17 2.5.4. Fertilitas Puyuh Fertilitas merupakan persentase telur yang fertil dari seluruh telur yang ditetaskan. Hasil penelitian yang melaporkan bahwa fertilitas puyuh persilangan(86,33%) lebih baik dari puyuh asli yang tidak disilangkan dengan rataan fertilitas (79,87%) (Kaharuddin dan Kususiyah, 2006). Sex rasio berpengaruh juga terhadap fertilitas karena semakin sempit imbangan jantan dan betina berarti kesempatan terjadi perkawinan semakin besar, sehingga angka fertilitas semakin tinggi dan sebaliknya. Nilai fertilitas tertinggi sebesar 88,67 % pada imbangan 1 : 2 kemudian menurun secara berurutan pada imbangan 1 : 3, 1 : 4, dan 1 : 5 dengan nilai fertilitas terendah 72 %. Penurunan nilai fertilitas yang signifikan diduga disebabkan turunnya frekuensi perkawinan akibat semakin banyak jumlah betina. Puyuh jantan tidak mampu mengawini seluruh puyuh betina, sehingga perkawinan kurang efektif. Listyowati dan Roospitasari (2009) menyatakan bila betina terlalu banyak maka dikhawatirkan banyak telur yang kosong (infertil), karena induk jantan tidak dapat mengawini seluruh induk betina. Selain itu, populasi yang terlalu banyak, tingkat stress dan daya kompetisi semakin tinggi. Hasil penelitian Woodard (1973) juga menunjukkan bahwa pada imbangan 1 : 5 mencapai fertilitas 64,95 % dan 1 : 6 mencapai fertilitas 47,1 %. Fertilitas dipengaruhi banyak faktor, imbangan jantan-betina adalah faktor yang sangatpenting karena berhubungan langsung dengan proses perkawinan.

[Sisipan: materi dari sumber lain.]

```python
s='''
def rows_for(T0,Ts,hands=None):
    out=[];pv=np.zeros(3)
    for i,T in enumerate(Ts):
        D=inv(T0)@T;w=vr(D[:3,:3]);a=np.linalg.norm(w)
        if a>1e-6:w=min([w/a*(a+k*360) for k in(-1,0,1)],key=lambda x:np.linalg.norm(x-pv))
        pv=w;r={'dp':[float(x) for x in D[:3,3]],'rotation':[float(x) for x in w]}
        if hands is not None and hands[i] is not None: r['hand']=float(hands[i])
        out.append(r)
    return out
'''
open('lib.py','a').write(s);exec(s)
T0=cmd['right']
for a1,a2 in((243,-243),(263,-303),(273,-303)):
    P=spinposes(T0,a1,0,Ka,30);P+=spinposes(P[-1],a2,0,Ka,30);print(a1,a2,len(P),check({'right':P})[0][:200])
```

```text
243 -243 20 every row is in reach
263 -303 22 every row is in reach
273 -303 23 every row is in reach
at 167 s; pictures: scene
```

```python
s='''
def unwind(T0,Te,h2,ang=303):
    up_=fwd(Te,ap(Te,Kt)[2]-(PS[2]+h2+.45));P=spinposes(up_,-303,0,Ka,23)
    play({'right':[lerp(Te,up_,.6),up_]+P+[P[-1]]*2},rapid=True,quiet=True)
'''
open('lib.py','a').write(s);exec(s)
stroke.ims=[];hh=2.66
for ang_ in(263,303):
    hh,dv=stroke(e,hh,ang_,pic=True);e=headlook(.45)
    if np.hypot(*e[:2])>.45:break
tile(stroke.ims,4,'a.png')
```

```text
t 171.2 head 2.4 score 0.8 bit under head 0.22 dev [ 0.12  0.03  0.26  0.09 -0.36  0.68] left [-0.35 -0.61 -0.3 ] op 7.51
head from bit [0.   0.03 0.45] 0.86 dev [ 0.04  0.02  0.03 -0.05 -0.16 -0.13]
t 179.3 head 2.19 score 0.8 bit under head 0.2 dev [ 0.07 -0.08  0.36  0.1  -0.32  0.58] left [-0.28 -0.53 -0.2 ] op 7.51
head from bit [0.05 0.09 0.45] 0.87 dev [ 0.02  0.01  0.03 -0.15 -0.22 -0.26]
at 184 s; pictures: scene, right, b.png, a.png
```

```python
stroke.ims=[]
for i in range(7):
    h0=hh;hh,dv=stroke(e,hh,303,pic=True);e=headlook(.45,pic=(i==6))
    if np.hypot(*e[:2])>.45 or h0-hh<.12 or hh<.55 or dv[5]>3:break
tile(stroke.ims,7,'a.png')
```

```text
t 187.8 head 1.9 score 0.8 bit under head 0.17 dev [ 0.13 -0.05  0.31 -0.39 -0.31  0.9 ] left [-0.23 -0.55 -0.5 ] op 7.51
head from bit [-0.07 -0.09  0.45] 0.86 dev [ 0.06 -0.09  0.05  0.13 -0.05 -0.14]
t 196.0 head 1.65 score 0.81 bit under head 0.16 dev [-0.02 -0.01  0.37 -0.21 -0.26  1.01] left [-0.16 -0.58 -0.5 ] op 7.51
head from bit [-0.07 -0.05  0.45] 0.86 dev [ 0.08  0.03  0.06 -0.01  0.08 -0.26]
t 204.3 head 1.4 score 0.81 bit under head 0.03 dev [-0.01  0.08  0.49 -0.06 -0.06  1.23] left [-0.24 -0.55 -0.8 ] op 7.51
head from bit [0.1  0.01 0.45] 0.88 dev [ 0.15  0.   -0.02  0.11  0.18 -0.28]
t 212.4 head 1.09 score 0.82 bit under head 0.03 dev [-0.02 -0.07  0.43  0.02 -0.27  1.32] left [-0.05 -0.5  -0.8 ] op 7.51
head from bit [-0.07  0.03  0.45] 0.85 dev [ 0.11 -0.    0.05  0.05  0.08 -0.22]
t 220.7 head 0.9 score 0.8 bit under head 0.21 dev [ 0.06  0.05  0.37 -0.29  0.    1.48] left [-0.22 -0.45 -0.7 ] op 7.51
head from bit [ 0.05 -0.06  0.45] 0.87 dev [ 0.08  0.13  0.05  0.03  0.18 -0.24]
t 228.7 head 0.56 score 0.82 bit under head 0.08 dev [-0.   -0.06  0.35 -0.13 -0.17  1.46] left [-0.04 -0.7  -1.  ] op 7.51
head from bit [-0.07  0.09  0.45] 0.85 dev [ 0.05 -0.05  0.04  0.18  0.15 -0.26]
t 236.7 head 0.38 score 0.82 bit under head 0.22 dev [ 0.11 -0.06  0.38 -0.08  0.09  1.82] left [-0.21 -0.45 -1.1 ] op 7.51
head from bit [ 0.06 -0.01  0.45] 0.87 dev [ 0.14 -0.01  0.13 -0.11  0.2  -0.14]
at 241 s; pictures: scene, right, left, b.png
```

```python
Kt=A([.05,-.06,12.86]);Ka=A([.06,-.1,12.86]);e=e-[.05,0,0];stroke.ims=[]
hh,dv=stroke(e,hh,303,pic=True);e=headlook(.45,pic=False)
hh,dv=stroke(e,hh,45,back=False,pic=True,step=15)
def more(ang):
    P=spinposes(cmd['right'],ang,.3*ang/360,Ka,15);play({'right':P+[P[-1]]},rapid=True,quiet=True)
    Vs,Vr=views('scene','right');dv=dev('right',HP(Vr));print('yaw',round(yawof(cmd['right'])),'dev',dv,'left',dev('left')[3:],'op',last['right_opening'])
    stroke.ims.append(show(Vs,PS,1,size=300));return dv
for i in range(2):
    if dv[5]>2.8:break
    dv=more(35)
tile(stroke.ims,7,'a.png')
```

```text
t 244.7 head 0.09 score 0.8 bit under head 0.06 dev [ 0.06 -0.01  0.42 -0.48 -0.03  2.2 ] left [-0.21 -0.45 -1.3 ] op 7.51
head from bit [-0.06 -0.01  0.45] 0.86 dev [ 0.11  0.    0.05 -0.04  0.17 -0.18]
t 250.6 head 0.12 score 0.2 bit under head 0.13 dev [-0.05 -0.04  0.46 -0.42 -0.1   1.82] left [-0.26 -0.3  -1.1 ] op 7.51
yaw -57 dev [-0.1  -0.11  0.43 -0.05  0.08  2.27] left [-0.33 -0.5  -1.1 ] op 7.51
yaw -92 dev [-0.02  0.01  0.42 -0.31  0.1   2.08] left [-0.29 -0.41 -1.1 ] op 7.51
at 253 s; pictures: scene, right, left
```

Listyowati dan Roospitasari (2009) mengemukakan bahwa dalam pembibitan puyuh sebaiknya menggunakan perbandingan satu jantan dan 2-4 ekor betina. Perbandingan tersebut, fertilitas telur yang dihasilkan sekitar 85 %. Kaharuddin dan Kususiyah (2006) menambahkan bahwa fertilitas burung puyuh di Jawa mencapai 68-78% dengan
18 imbangan jantan-betina 1 : 4. Imbangan jantan-betina yang masih dapat dikategorikan baik adalah hingga imbangan 1 : 4, karena pada imbangan 1 : 5 mengalami penurunan yang signifikan dibandingkan imbangan 1 : 2. Banyak faktor yang mempengaruhi fertilitas, selain sex rasio, lama penggabungan antara puyuh jantan dan betina juga berpengaruh terhadap fertilitas telur yang ditetaskan. Perhitungan Fertilitas dapat dilakukan dengan cara menghitung persentase telur fertil dari sejumlah telur yang digunakan dalam suatu periode penetasan (Suprijatna, dkk., 2005).